Quinaldine blue is an antineoplastic and antimalarial drug, and we found it a high activity against USA300 (MIC = 1.2 μM). Quinaldine (2-methylquinoline) is a heterocyclic quinoline compound that is also used in dye manufacturing, food colorants, pH indicators, and pharmaceuticals [12
]. Pyrvinium pamoate is a cyanine dye, a substituted quinoline that has been used to treat pinworm (Enterobius vermicularis) infections. It has antimalarial and anti-cryptosporidium activities [21
]. Dithiazanine iodide has broad-spectrum activity against several intestinal parasites and also brain cancer stem cells [22
]. Because both of these anthelmintic agents have poor bioavailability and are not well absorbed through the gastrointestinal tract, they may only be used as topical agents for MRSA wound infections.
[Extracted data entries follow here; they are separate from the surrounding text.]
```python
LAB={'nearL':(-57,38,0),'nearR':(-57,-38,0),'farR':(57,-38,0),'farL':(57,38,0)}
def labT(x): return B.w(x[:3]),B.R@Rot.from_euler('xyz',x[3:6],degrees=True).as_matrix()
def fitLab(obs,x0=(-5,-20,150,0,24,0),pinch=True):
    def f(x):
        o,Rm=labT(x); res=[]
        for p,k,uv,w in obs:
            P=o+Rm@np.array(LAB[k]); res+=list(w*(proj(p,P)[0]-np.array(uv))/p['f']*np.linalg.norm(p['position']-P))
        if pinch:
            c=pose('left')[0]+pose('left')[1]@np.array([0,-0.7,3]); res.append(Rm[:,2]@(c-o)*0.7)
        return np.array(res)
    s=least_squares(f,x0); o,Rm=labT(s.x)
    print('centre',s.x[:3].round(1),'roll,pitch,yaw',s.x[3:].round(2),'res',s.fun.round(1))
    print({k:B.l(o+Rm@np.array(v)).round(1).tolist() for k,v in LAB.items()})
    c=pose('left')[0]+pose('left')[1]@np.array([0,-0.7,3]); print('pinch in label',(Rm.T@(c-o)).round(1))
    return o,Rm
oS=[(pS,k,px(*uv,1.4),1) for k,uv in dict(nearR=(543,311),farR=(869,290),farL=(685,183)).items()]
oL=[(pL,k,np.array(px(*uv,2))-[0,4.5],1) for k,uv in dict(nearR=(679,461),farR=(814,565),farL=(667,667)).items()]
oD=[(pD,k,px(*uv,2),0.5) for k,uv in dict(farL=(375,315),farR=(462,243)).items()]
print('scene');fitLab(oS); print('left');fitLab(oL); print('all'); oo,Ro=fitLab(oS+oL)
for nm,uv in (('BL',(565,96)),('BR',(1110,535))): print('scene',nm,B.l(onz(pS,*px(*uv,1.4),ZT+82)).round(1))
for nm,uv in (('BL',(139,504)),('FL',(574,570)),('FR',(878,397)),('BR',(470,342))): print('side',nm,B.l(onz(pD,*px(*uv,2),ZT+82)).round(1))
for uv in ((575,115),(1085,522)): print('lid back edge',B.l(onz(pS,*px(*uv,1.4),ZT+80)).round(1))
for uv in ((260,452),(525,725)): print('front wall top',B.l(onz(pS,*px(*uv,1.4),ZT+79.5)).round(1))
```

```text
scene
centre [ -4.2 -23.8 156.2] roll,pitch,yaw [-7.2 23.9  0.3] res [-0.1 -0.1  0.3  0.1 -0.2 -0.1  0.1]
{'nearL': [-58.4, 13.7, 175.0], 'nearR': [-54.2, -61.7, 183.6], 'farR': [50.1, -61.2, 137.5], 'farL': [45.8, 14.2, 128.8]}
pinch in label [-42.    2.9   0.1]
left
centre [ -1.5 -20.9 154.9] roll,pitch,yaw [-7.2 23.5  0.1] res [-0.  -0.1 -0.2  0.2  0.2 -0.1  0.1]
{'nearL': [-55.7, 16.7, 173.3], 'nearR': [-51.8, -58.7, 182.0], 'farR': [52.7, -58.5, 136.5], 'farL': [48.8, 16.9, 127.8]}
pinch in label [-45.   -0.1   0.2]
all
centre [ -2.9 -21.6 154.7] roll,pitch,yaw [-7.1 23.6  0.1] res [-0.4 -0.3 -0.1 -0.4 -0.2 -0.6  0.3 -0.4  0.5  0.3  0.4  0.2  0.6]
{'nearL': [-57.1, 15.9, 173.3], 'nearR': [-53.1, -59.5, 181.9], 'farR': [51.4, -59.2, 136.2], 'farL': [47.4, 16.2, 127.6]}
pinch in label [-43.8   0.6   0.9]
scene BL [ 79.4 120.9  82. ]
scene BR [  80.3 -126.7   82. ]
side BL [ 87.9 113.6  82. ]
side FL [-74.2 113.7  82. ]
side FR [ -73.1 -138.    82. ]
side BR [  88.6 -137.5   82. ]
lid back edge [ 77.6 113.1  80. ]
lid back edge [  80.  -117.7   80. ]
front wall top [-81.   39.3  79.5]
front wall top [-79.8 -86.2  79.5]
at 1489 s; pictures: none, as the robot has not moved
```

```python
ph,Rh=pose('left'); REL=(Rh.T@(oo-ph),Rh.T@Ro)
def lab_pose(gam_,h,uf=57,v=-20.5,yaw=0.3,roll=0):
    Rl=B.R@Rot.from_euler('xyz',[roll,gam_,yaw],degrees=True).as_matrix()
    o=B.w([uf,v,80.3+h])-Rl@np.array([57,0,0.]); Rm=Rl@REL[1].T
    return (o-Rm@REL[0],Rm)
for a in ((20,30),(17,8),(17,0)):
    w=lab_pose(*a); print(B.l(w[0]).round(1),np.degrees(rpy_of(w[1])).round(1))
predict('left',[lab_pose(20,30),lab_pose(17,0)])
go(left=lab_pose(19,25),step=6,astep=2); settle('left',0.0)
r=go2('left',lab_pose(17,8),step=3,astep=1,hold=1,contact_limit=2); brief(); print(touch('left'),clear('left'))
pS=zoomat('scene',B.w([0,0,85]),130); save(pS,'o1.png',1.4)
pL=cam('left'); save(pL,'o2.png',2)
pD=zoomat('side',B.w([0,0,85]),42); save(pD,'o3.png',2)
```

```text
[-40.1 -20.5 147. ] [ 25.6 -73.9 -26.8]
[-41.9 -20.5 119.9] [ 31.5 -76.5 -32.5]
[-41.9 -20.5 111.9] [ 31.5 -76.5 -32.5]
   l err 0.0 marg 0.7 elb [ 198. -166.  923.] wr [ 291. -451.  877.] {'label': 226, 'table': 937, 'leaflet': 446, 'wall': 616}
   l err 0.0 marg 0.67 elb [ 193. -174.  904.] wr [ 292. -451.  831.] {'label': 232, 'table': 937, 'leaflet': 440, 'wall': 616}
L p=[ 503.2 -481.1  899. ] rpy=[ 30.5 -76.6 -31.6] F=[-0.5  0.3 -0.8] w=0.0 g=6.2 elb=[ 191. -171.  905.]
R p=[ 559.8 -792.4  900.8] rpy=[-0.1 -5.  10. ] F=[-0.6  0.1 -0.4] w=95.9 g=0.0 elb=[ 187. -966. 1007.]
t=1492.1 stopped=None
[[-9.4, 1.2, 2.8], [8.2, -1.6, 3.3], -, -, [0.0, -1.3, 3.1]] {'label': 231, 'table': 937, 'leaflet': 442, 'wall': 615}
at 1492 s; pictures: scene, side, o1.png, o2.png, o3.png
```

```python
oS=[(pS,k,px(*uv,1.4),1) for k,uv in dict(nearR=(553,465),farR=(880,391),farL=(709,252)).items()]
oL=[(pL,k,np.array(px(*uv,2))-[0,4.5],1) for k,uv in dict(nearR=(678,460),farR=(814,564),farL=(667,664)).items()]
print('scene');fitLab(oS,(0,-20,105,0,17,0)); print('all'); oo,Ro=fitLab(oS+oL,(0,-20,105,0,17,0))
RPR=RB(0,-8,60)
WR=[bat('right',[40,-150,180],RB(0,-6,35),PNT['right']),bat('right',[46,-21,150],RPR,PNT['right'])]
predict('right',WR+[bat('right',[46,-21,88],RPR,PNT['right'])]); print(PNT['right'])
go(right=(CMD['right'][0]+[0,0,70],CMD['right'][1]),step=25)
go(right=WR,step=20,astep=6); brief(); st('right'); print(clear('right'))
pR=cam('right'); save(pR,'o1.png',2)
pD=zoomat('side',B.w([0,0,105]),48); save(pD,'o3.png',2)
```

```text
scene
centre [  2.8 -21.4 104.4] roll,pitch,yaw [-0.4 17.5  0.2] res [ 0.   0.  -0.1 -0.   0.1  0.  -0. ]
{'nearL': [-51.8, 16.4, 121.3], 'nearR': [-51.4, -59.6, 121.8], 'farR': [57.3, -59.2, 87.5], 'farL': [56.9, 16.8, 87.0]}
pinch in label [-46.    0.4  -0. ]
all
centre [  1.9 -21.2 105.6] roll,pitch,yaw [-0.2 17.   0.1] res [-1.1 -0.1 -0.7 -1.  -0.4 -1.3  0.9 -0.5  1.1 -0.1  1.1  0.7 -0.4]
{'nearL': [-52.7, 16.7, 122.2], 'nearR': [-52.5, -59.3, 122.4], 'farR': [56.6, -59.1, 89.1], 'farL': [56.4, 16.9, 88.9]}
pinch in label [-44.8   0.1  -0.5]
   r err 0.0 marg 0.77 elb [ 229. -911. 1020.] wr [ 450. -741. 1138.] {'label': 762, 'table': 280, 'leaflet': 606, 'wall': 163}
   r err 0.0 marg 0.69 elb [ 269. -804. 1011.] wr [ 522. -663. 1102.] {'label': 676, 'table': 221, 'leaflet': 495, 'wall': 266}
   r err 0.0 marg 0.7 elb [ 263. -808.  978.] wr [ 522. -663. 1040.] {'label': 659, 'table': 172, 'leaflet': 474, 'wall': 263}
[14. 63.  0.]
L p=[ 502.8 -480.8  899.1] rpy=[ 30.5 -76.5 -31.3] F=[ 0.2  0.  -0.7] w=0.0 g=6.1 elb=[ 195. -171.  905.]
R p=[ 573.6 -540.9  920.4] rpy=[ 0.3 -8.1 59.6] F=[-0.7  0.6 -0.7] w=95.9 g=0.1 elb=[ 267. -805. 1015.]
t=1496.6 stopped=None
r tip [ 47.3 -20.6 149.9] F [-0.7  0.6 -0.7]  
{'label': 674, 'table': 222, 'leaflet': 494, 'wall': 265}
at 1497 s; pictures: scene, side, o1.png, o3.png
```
While our manuscript was in preparation, we noted a similar study was published by Lau et al. [23
]. However, there are several important differences between the two studies. First, we used MRSA strain USA300, while the other study used a different MRSA strain USA100, which may have different susceptibility to antibiotics. Second, we used a larger clinical compound library consisting of 1524 compounds than the other study which used a compound library with 1163 compounds. Third, while the identified known antibiotics share most similarity, the most important difference is the new compounds identified in the two studies are quite different. We identified nine drug candidates (quinaldine blue, thiostrepton, carbomycin, closantel, dithiazanine iodide, clofazimine, pyrvinium pamoate, chloroxine, spiramycin), which do not overlap with the other study that identified only six compounds: ivacaftor, 5-fluorouracil, penfluridol, niclosamide, gemcitabine hydrochloride and floxuridine, as having good activity for MRSA strain USA100 [23
]. This is quite surprising. The above differences in bacterial strains, drug libraries, and assay conditions used may account for the very different drug candidates identified by the two different studies.
Since clinical drugs have relatively clear safety and pharmacokinetic profiles in humans and their manufacturing processes have been established, studies examining whether existing clinical drugs that show high activities against MRSA represent a rapid and efficient approach to handle drug-resistant MRSA infections. Future studies are required to evaluate the newly identified drug candidates in drug combinations, especially those drug candidates with low blood concentrations in vitro and in animal models for treatment of MRSA infections before they can be evaluated in patients.